Section 40.8 Notwithstanding anything to the contrary contained in Section 40.1 hereof through Section 40.7 hereof, the provisions of Section 40.1 through
Section 40.7 hereof shall become ineffective if (i) the Minimum Square Footage Requirement is not satisfied, or (ii) at any time, Tenant subleases all or any portion of the Premises or assigns the tenant's interest under this Lease in either case to a Primary Competitor (or otherwise permits a Primary Competitor to use or occupy all or any portion of the Premises). If Tenant subleases all or any portion of the Premises or assigns the tenant's interest under this Lease in either case to a Competitor on the List of Regular Competitors (or otherwise permits such Competitor to use or occupy all or any portion of the Premises), then such Competitor shall no longer constitute a Competitor for purposes of this Article 40.
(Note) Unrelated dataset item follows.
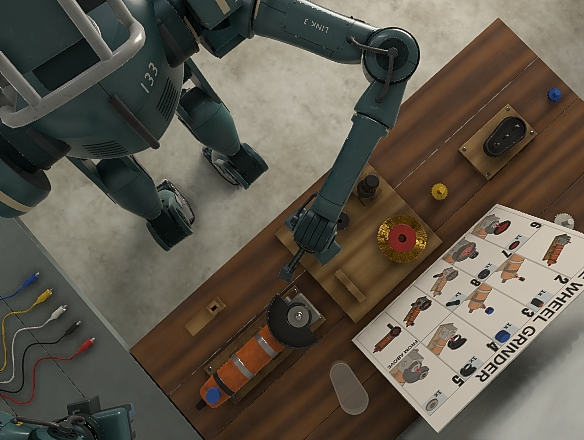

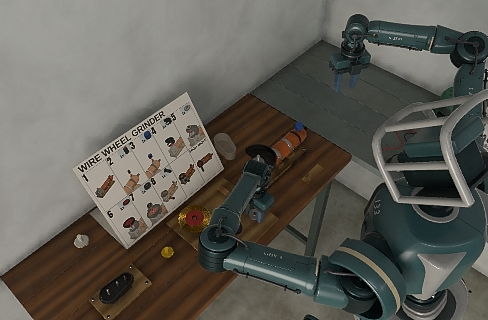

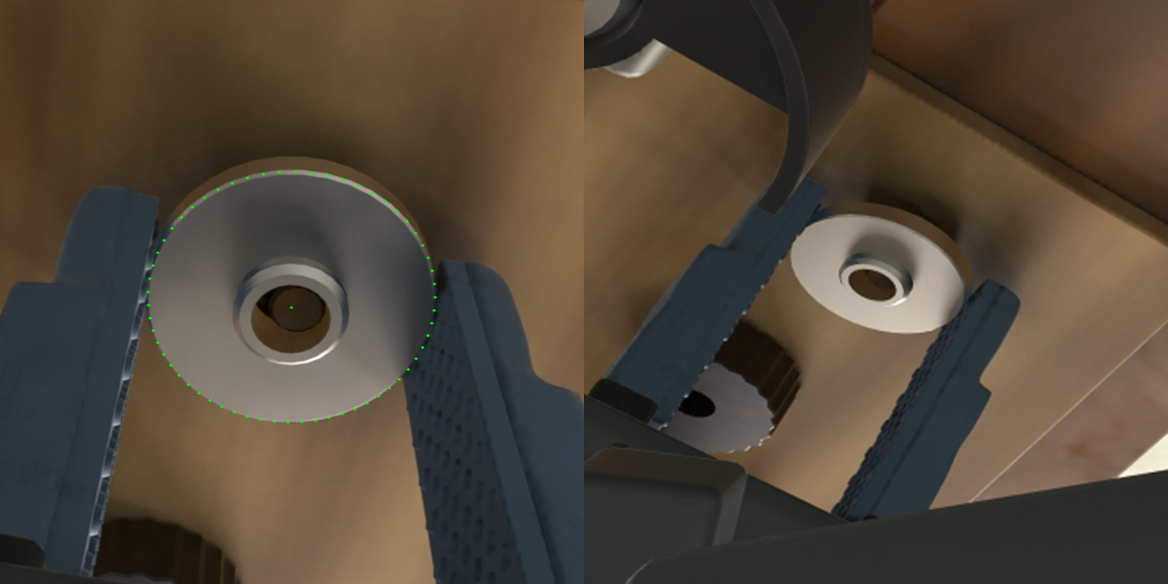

Section 40.9 Landlord shall not use or permit the use of any other portion of the Building for (i) the sale of pornographic or obscene materials or for any similar purpose or as a "massage parlor," "sex club" or "topless bar" or other similar establishment, (ii) a facility for the sale of paraphernalia for use with illicit drugs, or (iii) an off-track betting parlor; provided, however, that nothing contained in this Section 40.9 limits Landlord's right to use or permit to be used space in the Building to a newsstand, bookstore or other similar establishment that constitutes a first-class retail establishment, but nevertheless stocks books, magazines or other materials which, viewed alone, may constitute pornography or obscene material, as long as a reasonable customer would not consider the inventory of such bookstore, newsstand or other establishment, as a whole, as pornographic or obscene.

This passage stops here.